The Master Key Filters Hypothesis: Deep Filters Are General
Zahra Babaiee, Peyman M. Kiasari, Daniela Rus, Radu Grosu
TL;DR
The paper questions the assumption that deeper CNN layers learn increasingly task-specific filters, focusing on depthwise separable CNNs (DS-CNNs). It introduces the Master Key Filters Hypothesis, asserting that depthwise filters converge to general spatial primitives that transfer across datasets, domains, and architectures. Through extensive cross-domain, cross-architecture, and semantically split ImageNet experiments, the study shows deep depthwise filters retain generality, while pointwise filters exhibit optimization-related challenges.
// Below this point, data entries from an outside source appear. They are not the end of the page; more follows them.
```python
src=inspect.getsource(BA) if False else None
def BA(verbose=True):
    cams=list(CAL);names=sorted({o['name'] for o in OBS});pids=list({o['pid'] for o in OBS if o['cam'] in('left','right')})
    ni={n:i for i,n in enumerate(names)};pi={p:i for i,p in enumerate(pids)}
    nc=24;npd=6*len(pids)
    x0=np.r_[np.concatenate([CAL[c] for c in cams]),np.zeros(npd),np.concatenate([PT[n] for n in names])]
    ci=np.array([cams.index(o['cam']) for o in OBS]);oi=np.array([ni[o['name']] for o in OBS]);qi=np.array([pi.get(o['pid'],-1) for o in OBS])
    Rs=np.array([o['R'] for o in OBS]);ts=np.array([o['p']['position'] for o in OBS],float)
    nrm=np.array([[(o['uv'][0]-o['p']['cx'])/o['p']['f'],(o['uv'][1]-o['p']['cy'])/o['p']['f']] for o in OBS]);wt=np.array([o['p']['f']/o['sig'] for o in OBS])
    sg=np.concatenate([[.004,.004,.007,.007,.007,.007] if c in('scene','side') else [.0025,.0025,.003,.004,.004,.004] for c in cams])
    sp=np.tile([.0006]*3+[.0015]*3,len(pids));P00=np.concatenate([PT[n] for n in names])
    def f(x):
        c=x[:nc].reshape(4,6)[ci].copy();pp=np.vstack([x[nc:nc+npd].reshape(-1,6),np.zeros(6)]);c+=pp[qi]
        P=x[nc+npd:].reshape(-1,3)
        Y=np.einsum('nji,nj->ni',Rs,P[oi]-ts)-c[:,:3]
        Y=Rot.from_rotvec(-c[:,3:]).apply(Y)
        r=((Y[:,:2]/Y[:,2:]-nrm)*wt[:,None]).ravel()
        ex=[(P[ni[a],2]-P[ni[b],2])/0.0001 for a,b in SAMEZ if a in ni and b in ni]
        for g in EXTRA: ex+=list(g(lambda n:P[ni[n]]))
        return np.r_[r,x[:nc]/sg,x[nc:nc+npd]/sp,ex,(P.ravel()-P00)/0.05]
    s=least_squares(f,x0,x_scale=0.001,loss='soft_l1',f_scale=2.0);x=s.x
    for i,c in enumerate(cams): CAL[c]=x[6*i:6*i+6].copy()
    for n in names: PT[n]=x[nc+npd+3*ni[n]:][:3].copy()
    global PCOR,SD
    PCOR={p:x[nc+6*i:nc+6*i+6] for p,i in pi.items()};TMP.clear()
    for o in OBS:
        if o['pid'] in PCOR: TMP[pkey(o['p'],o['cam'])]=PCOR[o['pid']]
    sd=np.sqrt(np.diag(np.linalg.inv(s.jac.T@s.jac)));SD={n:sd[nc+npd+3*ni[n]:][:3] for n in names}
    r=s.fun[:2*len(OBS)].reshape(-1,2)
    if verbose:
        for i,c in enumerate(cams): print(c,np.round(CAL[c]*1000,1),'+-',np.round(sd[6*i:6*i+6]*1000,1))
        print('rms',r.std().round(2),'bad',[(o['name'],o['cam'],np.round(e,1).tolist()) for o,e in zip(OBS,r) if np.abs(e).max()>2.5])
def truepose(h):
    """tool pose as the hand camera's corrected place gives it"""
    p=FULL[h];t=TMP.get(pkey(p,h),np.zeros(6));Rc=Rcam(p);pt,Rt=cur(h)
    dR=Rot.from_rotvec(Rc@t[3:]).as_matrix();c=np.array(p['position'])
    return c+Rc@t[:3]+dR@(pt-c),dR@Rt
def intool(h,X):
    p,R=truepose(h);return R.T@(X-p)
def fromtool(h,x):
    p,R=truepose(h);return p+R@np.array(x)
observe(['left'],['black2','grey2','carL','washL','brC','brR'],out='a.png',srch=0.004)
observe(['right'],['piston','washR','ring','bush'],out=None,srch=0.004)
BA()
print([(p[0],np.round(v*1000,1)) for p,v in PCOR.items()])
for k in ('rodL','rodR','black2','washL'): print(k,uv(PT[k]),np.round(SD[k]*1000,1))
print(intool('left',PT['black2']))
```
These findings have practical implications for transfer learning and model design, suggesting larger, more diverse training data can yield universally reusable spatial features.
Abstract
This paper challenges the prevailing view that convolutional neural network (CNN) filters become increasingly specialized in deeper layers. Motivated by recent observations of clusterable repeating patterns in depthwise separable CNNs (DS-CNNs) trained on ImageNet, we extend this investigation across various domains and datasets. Our analysis of DS-CNNs reveals that deep filters maintain generality, contradicting the expected transition to class-specific filters. We demonstrate the generalizability of these filters through transfer learning experiments, showing that frozen filters from models trained on different datasets perform well and can be further improved when sourced from larger datasets. Our findings indicate that spatial features learned by depthwise separable convolutions remain generic across all layers, domains, and architectures. This research provides new insights into the nature of generalization in neural networks, particularly in DS-CNNs, and has significant implications for transfer learning and model design.